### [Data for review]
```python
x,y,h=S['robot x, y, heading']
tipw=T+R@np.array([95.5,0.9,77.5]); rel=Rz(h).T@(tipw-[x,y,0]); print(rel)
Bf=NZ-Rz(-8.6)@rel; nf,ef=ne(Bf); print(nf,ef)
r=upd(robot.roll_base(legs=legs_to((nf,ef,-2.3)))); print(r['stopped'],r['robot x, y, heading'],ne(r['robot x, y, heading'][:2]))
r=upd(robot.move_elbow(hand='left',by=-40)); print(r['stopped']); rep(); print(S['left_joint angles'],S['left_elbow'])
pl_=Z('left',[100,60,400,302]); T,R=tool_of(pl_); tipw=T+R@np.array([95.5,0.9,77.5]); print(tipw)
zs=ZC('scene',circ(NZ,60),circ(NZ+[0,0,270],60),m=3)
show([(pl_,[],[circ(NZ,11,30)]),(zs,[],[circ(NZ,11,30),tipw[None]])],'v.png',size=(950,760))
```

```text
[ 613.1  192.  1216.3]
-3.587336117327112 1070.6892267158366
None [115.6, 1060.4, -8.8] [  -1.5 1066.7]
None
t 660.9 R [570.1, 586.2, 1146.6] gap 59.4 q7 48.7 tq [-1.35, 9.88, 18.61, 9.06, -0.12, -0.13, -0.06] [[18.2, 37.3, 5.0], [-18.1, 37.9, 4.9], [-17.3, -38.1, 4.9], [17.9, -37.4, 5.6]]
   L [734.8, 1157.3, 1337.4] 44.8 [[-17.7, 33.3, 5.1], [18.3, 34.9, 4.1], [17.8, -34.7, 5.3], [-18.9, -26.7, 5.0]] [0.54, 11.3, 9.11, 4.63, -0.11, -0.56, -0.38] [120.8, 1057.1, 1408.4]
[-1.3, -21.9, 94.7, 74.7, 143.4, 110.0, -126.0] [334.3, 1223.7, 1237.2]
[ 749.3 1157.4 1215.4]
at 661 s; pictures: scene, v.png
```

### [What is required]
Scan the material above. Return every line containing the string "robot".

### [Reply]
x,y,h=S['robot x, y, heading']
r=upd(robot.roll_base(legs=legs_to((nf,ef,-2.3)))); print(r['stopped'],r['robot x, y, heading'],ne(r['robot x, y, heading'][:2]))
r=upd(robot.move_elbow(hand='left',by=-40)); print(r['stopped']); rep(); print(S['left_joint angles'],S['left_elbow'])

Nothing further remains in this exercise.